Ia menilai, penyelesaian ini penting agar seluruh aset daerah dapat kembali dimanfaatkan secara optimal.
Ariston mengungkapkan bahwa kerja sama antara Pemerintah Kota Gorontalo dan BSG sebenarnya sudah berakhir. Saat ini, hubungan keduanya hanya sebatas kepemilikan saham daerah. Bahkan, seluruh Rekening Kas Umum Daerah (RKUD) telah resmi dialihkan ke Bank Tabungan Negara (BTN).
Menurutnya, aset berupa bangunan dan lahan yang masih digunakan BSG perlu segera ditertibkan.

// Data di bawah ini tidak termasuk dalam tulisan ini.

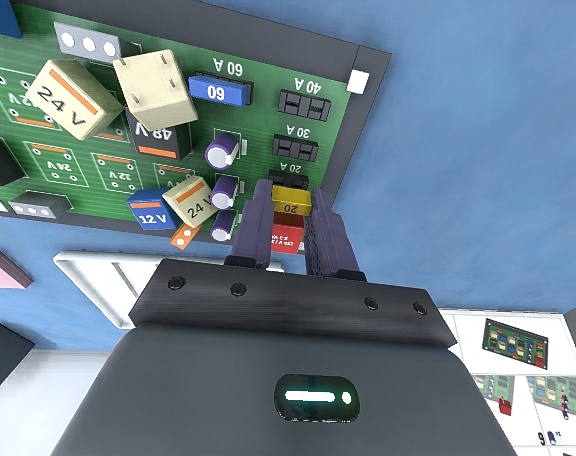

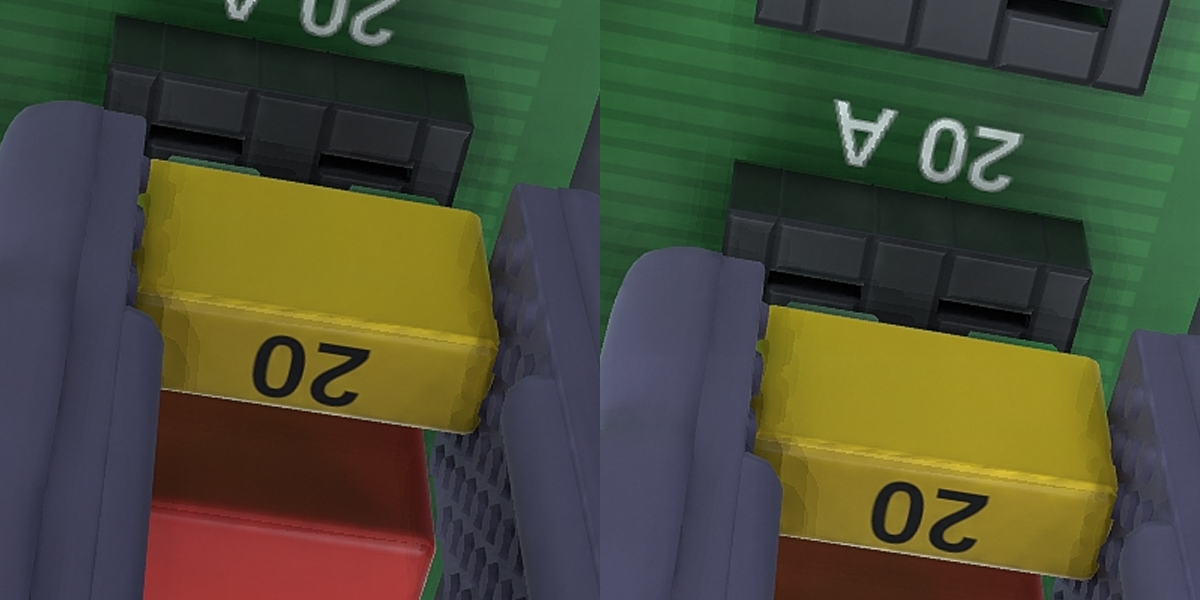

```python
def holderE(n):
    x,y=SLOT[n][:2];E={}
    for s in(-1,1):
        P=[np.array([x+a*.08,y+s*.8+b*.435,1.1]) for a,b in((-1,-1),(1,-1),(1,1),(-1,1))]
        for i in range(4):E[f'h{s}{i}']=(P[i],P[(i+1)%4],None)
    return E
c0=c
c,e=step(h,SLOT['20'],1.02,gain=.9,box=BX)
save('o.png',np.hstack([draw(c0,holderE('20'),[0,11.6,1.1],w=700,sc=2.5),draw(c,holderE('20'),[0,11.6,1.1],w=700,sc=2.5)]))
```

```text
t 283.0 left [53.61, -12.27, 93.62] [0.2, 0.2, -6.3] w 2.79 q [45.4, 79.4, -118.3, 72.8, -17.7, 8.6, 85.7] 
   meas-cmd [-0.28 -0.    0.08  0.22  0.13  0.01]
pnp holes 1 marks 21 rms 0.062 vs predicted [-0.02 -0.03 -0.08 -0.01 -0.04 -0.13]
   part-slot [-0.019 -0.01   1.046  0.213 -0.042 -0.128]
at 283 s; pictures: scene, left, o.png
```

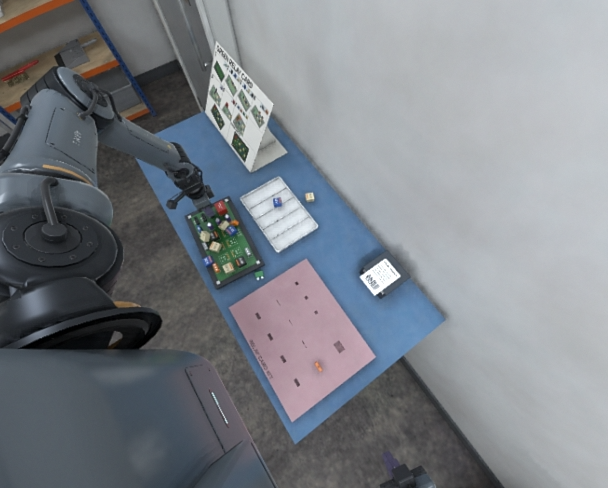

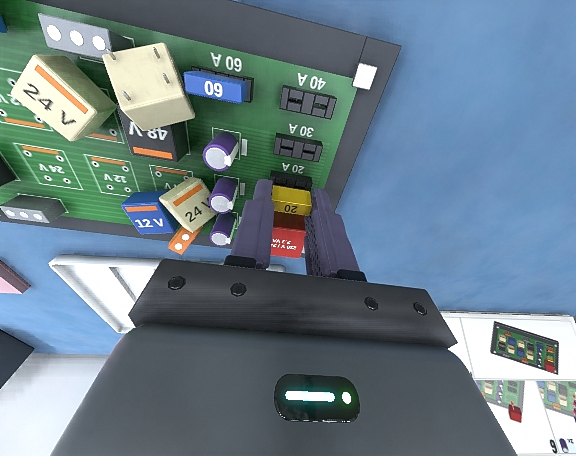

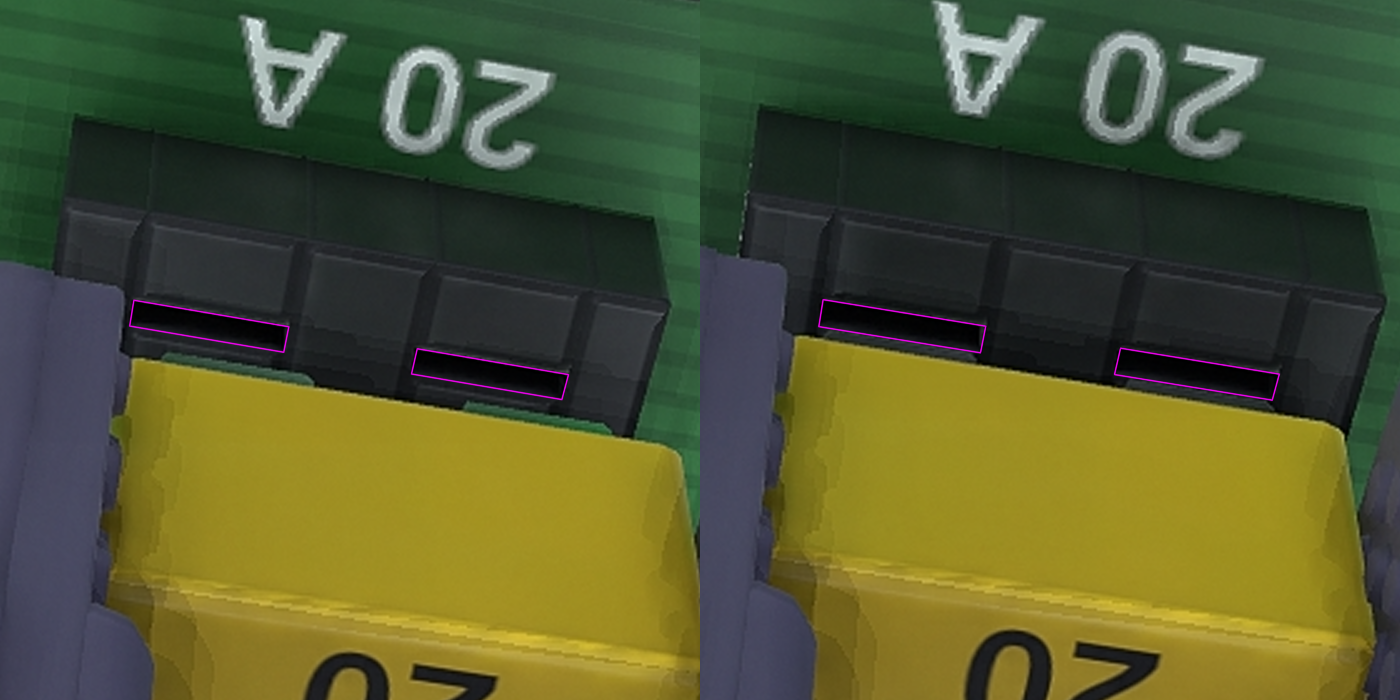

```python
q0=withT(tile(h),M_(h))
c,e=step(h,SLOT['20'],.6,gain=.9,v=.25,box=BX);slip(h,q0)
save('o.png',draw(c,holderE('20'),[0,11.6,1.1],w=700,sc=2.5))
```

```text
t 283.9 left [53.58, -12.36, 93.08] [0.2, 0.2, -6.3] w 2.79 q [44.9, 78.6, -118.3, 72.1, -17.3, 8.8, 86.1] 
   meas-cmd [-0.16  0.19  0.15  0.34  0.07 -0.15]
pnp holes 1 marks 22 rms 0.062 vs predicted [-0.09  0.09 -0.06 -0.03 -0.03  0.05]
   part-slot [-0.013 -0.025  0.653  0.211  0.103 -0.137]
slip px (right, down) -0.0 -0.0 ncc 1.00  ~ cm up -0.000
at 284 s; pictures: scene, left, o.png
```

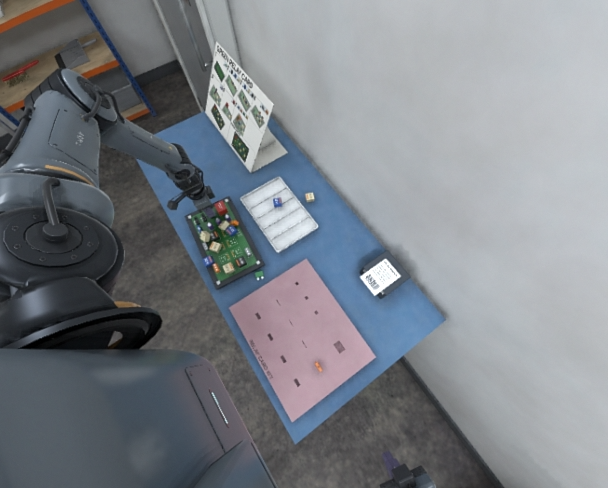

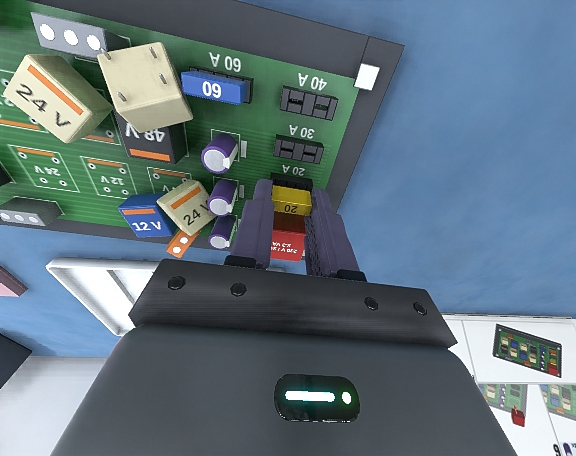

“Aset-aset itu harus dikembalikan ke pemerintah daerah karena masih digunakan oleh pihak bank, padahal kerja sama sudah tidak berjalan,” jelas Ariston saat diwawancarai pada Senin (10/11/2025).
Ia juga menambahkan, lahan tersebut bisa dimanfaatkan untuk kepentingan pembangunan lain. Salah satunya, untuk mendukung pembentukan Dinas Pendapatan Daerah yang baru agar memiliki kantor dan fasilitas memadai.
“Daripada dibiarkan, aset itu bisa digunakan untuk pembangunan kantor baru agar kinerja OPD bisa lebih optimal,” tambahnya.
Selain itu, Ariston menyoroti ketimpangan nilai sewa antara aset yang digunakan dan biaya yang dibayarkan oleh BSG. Ia menilai, nilai sewa yang hanya sekitar Rp200.000 pertahun selama 30 tahun sangat tidak masuk akal.
“Bayangkan, tiga puluh tahun hanya membayar sebesar itu. Jelas tidak sebanding dengan nilai tanah dan bangunan milik pemerintah,” tegasnya.
Komisi III, lanjut Ariston, akan mendorong pemerintah daerah untuk melakukan evaluasi menyeluruh terhadap seluruh aset yang dimanfaatkan oleh pihak ketiga. Tujuannya agar aset tersebut bisa memberikan keuntungan yang lebih besar bagi daerah dan masyarakat Kota Gorontalo.